OOP and Inheritance - the scourge of modern programming practices.

“OOP is a terrible paradigm, stop using inheritance, it’s bad practice” - this is something that you will hear around on the internet and through some ideologues. Yes, that was clickbait.

Is inheritance a bad design decision?

Not necessarily, if you understand how to architect systems and quantify the change distance and complexity stemming from inheritance decisions.

TL;DR This article explores reframing our mental model of code by applying graph theory to reveal hidden structural patterns, empowering more informed architectural decisions.

The conventional wisdom suggests limiting inheritance to one or two levels. When parent classes share substantial common variables or functionality that child classes will extend or utilize, subclassing helps maintain the DRY principle. Beyond this threshold, the consequences warrant careful consideration.

In this tutorial, I’ll demonstrate a method for quantifying inheritance-induced complexity and its impact on change propagation. This approach enables data-driven design decisions and extends to broader software architecture concerns.

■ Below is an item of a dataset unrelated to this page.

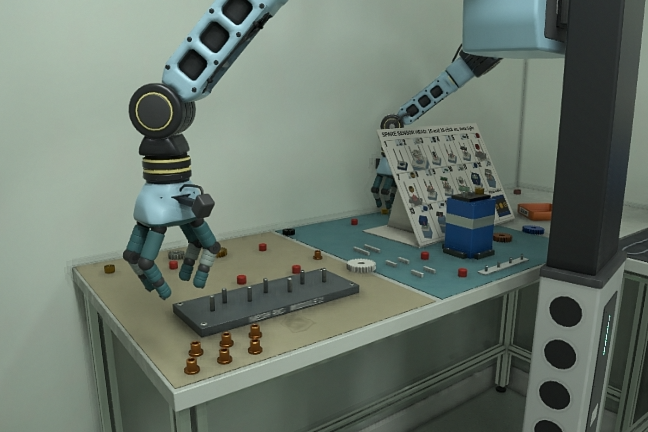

This technique leverages graph theory to calculate distances between objects via edge relationships.

Okay, let’s write some code. Inheritance of classes in Swift is denoted by classTemplate:

class A {
}

class B:A {
}

class C:B {
}

class D:C {
}

A -> B -> C -> D

We should envision this scenario as a sequence of interconnected nodes forming a directed graph.

If you don’t know what that is, here’s an article: https://en.wikipedia.org/wiki/Graph_theory

Here we can describe the distance from A using the edges. The distance from D to A is 3 The distance from C to A is 2 The distance from B to A is 1

Furthermore, numerous permutations emerge when examined from different object perspectives, though we’ll focus primarily on A.

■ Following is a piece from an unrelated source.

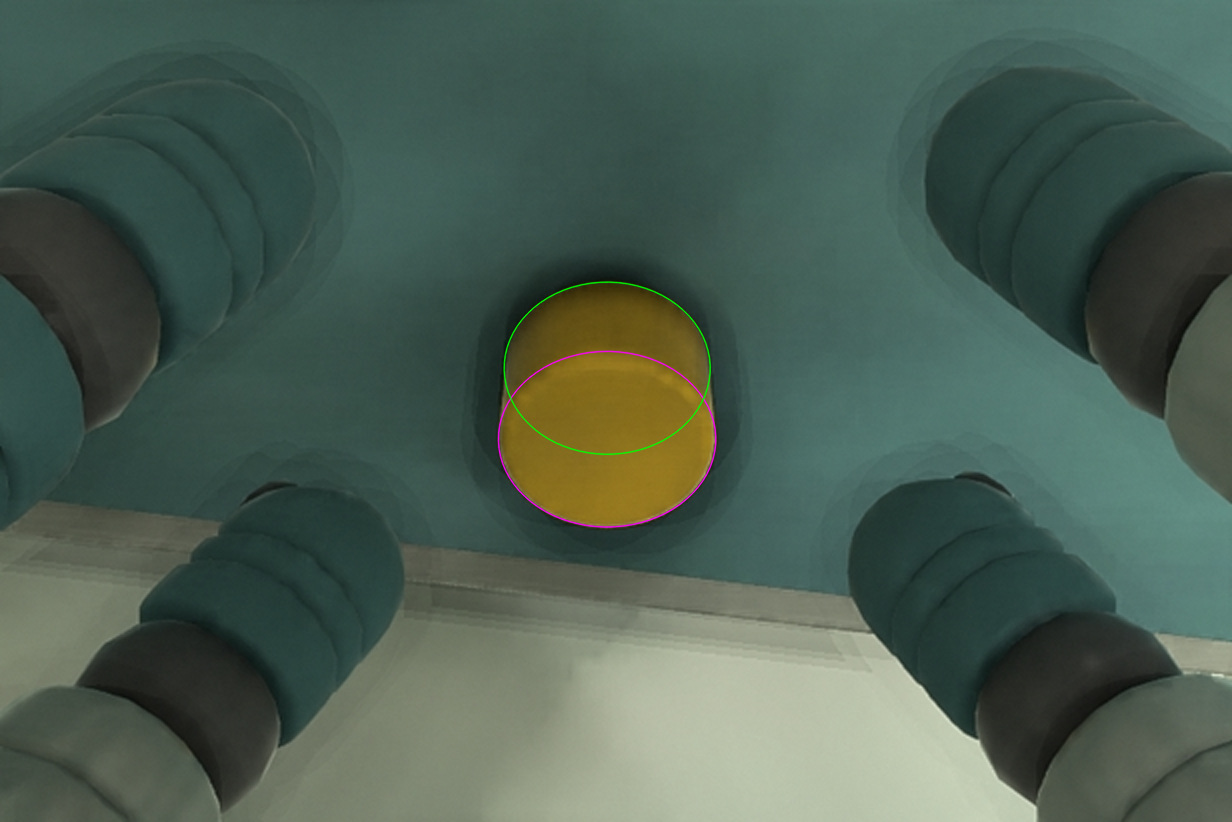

Having explored the depth distance from A to D, let’s examine the breadth dimension. Or how about we just subclass from A?


class A {
}

class B:A {
}

class C:A {
}

class D:A {
}

//A -> [C,B,D]

Here the distance between A and CBD is 1, but the width or breadth of A is 3. Does that have an impact on change? If so, whose perspective? Now let’s cut into this a bit deeper. (Exercise left to the reader after completing the article)

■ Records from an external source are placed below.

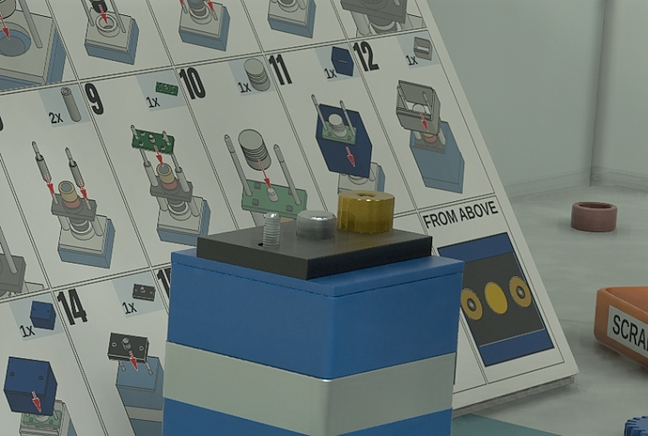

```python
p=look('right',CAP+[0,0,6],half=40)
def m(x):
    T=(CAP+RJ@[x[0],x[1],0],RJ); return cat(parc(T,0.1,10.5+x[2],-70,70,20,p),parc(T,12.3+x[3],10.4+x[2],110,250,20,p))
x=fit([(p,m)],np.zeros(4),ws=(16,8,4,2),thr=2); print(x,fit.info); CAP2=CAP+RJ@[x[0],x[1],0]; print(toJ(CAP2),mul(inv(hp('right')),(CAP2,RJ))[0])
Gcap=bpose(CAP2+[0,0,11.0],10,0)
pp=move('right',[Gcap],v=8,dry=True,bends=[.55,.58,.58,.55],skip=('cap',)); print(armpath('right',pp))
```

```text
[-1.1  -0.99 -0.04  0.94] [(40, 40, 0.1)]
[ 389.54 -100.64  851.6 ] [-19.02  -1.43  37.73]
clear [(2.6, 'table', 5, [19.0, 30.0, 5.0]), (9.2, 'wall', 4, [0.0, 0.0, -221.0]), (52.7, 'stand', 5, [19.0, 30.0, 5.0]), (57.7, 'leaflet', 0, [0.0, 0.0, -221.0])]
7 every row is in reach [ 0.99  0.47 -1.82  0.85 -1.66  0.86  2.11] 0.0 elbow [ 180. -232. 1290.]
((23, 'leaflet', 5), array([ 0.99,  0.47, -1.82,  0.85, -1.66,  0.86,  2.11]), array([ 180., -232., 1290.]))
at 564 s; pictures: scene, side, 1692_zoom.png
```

By overlaying this graphical abstraction onto OOP code, we establish a framework for measuring change propagation when modifying functions or variables in A’s design.

How about functions and variables now?


class A {
  public var someNumber:Int = 0
  public func hello() -> String {
        return ""
  }
}

class B:A {
}

class C:B {
}

class D:C {
}

Let’s go back to the first example and add a variable to class A and a function func Hello() -> String that returns a string.

By introducing the public variable someNumber to A, we’ve effectively disseminated variables and functions throughout A’s entire inheritance hierarchy.

What does that mean from a graphical perspective?

class A {
  public var someNumber:Int = 0
  public func hello() -> String {
        return ""
  }
}

class B:A {
	public func useHelloB() {
		hello()
	}
}

class C:B {
	public func useHelloC() {
		hello()
	}
}

class D:C {

	public func useHelloD() {
		hello()
	}

	func useVarC() {
		print(someNumber)
	}
}

Examining the graph reveals that modifications would cascade through 4 functions and 1 variable while preserving their original behavior.

Should we attempt to eliminate A entirely, the change distance in this contrived design becomes substantial. This stems from the intricate web of dependencies inheritance creates.

When architecting with inheritance, these implications demand careful deliberation.

Design must account for the temporal dimension: how future developers will interface with and extend your architectural choices.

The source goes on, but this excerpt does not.